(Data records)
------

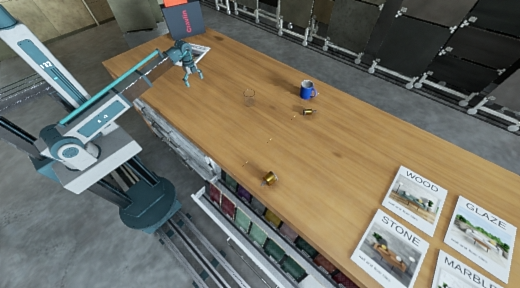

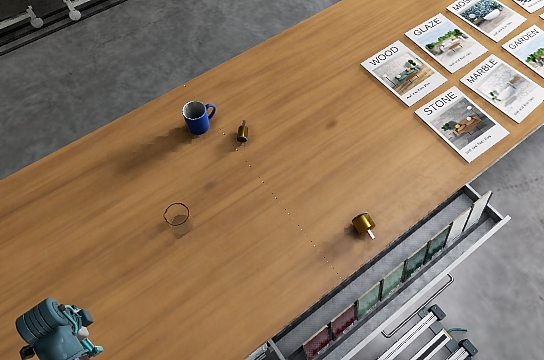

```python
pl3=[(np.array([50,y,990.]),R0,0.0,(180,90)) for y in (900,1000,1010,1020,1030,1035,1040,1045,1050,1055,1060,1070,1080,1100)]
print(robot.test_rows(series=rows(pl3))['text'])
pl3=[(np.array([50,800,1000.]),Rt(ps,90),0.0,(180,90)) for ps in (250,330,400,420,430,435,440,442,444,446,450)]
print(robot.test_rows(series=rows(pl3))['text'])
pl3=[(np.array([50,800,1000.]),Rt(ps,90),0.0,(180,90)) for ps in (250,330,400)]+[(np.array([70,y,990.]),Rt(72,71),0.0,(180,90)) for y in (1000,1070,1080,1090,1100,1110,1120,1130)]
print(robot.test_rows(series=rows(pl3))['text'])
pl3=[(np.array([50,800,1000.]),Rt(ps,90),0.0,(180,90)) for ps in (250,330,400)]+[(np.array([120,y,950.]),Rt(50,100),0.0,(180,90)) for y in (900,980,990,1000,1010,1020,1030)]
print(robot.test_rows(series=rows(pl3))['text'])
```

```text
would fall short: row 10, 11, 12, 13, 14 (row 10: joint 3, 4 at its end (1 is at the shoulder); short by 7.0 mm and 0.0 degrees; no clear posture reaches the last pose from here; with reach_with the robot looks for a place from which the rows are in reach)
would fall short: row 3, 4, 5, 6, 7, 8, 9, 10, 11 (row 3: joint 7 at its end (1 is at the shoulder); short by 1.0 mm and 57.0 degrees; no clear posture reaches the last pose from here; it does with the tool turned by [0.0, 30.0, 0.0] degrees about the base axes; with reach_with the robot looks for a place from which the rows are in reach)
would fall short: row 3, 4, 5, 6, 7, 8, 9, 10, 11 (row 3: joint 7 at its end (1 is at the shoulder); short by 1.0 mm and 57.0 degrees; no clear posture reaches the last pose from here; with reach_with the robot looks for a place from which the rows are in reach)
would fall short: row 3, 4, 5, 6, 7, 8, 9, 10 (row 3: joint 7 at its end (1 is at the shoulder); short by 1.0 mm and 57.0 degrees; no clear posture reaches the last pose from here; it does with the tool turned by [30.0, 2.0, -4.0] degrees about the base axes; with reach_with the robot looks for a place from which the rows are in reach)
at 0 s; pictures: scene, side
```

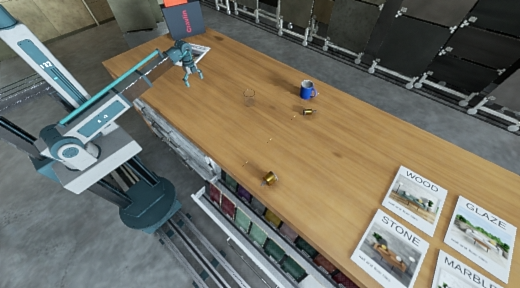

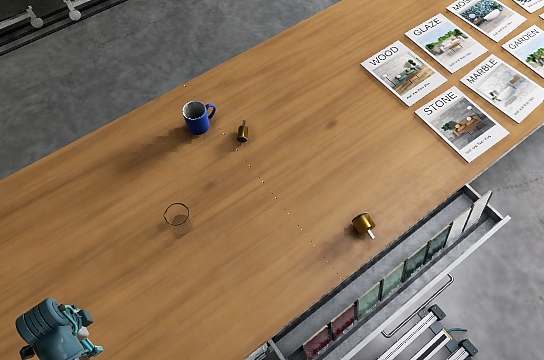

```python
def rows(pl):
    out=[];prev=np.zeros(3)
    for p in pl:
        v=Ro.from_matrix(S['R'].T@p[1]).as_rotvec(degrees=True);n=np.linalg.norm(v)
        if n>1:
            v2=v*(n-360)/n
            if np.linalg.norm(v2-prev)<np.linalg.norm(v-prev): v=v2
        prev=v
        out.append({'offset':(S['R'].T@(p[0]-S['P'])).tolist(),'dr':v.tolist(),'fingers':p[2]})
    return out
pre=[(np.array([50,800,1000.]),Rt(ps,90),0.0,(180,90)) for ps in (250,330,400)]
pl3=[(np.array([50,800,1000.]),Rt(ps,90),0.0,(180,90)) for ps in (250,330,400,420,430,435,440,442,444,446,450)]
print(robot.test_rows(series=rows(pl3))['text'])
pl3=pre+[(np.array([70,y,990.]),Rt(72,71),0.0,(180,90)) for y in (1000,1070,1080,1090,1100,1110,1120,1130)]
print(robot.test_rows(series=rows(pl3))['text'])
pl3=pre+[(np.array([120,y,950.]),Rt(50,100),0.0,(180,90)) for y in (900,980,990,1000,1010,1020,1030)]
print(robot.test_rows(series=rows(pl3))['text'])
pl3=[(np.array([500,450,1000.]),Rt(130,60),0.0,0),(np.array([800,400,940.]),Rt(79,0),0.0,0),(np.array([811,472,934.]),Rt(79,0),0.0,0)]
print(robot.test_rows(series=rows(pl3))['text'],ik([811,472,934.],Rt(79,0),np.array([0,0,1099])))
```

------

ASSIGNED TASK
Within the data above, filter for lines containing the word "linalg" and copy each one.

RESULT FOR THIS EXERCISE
        v=Ro.from_matrix(S['R'].T@p[1]).as_rotvec(degrees=True);n=np.linalg.norm(v)
            if np.linalg.norm(v2-prev)<np.linalg.norm(v-prev): v=v2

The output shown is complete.